Apart from the fixture fiasco, the FA are doing their best to assist Eriksson to foster squad morale. They are to fly the players' wives and partners out to Dubai for a holiday with them before they move on to Japan. News of this generous gesture, which will cost £100,000, emerged on the same day that ITV Digital dropped its bombshell threatening the existence of a few dozen League clubs. Not the most sensitive timing, and a glaring example of the varying values at work in the game.

There is no reason why England's players shouldn't enjoy some quality time with their loved ones before going off to battle for their country but, surely, they could afford to pay for their own pleasures. That £100,000 would help an entire club to stave off extinction.

Cheek by Jowell

If England were to win the World Cup, innocents at London's Heathrow Airport could die in the rush as the Prime Minister and assorted members of his cabinet clamoured to be the first to welcome them home. At the moment, however, football is far from the Government's favourite activity. Stung, no doubt, by being made to look fools over Wembley and by being dragged into the absurdly expensive and forlorn attempt to stage the 2006 World Cup, they have developed a nasty antipathy to the game.
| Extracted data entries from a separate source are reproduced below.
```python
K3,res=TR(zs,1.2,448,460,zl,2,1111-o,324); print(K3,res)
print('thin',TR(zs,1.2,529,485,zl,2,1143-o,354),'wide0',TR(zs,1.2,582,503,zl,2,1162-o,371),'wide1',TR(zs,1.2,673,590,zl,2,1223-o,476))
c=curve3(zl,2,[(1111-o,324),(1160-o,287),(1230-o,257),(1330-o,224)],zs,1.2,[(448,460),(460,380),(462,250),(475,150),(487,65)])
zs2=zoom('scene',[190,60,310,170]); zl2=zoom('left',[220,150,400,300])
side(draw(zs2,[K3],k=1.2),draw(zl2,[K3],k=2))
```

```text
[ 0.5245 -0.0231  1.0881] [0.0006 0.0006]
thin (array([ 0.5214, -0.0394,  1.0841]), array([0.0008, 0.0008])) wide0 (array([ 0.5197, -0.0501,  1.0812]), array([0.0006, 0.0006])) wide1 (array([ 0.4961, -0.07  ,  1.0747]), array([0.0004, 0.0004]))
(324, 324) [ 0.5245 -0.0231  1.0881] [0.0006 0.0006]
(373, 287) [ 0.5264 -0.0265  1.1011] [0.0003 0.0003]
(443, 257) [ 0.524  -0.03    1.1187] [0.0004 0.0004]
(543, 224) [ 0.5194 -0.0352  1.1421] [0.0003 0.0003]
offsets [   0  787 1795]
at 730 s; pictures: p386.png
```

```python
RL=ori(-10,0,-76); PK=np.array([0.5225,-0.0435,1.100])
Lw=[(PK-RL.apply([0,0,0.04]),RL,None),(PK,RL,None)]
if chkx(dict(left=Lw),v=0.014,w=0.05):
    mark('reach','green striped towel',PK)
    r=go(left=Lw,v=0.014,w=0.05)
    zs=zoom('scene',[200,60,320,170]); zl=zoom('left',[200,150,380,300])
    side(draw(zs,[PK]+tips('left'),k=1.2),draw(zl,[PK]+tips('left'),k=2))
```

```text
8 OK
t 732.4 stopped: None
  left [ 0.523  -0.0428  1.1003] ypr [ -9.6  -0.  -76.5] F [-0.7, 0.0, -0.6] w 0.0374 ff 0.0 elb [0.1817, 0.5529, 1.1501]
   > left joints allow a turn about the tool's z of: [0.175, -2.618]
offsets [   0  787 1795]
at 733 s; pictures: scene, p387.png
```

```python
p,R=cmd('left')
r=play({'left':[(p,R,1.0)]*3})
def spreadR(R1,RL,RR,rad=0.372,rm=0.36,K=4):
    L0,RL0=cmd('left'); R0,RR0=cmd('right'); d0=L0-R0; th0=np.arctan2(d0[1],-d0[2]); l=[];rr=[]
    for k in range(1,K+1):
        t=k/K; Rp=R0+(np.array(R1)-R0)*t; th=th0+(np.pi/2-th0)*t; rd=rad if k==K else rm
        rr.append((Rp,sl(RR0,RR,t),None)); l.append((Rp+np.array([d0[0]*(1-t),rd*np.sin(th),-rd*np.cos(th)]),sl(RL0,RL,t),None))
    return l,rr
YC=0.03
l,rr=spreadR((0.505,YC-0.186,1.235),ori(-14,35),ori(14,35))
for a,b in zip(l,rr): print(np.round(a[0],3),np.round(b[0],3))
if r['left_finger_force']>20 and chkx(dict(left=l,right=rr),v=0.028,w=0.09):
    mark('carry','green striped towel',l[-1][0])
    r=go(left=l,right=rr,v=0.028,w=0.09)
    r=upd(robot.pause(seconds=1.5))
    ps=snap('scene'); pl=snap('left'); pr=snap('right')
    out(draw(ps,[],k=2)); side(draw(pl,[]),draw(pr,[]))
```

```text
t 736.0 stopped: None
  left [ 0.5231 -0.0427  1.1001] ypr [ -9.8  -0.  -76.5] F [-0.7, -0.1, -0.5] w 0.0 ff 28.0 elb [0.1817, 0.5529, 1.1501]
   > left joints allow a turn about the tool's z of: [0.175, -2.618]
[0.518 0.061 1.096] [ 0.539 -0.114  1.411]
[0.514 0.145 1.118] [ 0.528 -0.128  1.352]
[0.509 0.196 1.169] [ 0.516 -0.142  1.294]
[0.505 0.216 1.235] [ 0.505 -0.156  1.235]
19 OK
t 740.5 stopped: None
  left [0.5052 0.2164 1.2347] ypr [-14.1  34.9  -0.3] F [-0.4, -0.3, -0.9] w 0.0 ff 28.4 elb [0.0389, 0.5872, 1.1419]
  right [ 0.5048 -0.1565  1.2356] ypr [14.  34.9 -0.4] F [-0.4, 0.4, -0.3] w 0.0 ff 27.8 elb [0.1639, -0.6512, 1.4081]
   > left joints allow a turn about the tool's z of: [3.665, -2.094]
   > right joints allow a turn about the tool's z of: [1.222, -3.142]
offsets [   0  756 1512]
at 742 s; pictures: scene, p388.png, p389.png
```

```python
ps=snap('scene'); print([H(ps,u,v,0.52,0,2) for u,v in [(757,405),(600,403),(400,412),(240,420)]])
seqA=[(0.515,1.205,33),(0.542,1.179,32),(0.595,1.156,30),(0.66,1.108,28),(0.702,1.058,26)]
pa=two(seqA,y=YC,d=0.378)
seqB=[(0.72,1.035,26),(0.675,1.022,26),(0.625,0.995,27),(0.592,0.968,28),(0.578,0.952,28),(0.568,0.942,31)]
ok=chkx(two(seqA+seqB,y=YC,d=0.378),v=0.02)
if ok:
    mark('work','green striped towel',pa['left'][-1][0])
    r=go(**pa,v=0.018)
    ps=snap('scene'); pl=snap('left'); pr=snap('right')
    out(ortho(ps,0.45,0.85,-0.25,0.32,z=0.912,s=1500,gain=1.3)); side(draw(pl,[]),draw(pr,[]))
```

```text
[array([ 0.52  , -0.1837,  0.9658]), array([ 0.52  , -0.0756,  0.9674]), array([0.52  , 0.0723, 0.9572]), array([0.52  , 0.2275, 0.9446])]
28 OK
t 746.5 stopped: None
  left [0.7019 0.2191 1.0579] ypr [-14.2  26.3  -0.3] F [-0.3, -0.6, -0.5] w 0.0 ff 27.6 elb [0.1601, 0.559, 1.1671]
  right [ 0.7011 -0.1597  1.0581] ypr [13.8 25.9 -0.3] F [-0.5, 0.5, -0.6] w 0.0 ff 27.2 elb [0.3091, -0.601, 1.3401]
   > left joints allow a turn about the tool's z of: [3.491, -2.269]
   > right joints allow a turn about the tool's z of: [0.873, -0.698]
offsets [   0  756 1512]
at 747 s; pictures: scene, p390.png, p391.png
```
This was demonstrated in waspish fashion on Thursday by the culture secretary, Tessa Jowell, who weighed into the bitter conflict between ITV Digital and the Football League with a damning attack on the very clubs who have been put into deep financial trouble. Why this minister was ever put in charge of a department that includes sport is a mystery. That she has neither knowledge nor sympathy for the subject was obvious from her statement that it was not her responsibility to "bail out" football.

"Clubs are paying their players too much," she accused. Whether they are or not, the words "bail out" imply they've done something wrong. They may have been naïve to think you can trust anyone concerned with big business, but their only "crime" has been to build their budgets around money they would have received from an agreement they had every right to expect to be honoured. Perhaps Jowell is getting her Manchester Uniteds confused with her Torquay Uniteds and all the other clubs whose fight for existence was grim even before ITV Digital decided to complicate it further. But, however wretched their situations, they still mean a great deal to their communities and in their forthcoming battle with those behind this digital cop-out they could do without ministers providing ammunition to their opponents.

It was a despicable stance to take at this delicate stage and unhappily typical, because when it comes to sport, this is a Government that will intervene only where there is glory to be gained and not where there are principles to uphold. If they want to stay out of it, the Government should have remained silent and not made prejudicial statements that favour one side – in this case, the big, if incompetent, battalions.

It would not be so bad if this was a rare disregard of our sporting interests, but it is reflective of an attitude that is stifling the development of sport in this country.

Braveheart Berti

We shall soon discover how lucky Sven Goran Eriksson is, but he was certainly far more fortunate than his counterpart in Scotland, Berti Vogts, in the manner of his introduction to the job.

The former German manager had to make his Scottish debut against the world champions, France, in Paris. The resultant 5-0 thrashing was a sobering start. Vogts, a belligerent player himself, criticised his new charges for their lack of passion in the tackle. He didn't expect Scots to be emotionless.

Inevitably, the pair's progress will be closely compared, and it promises to produce some fascinating differences. While Eriksson is guiding the English team towards a more sophisticated future, Vogts is already calling on his men to get the claymores out.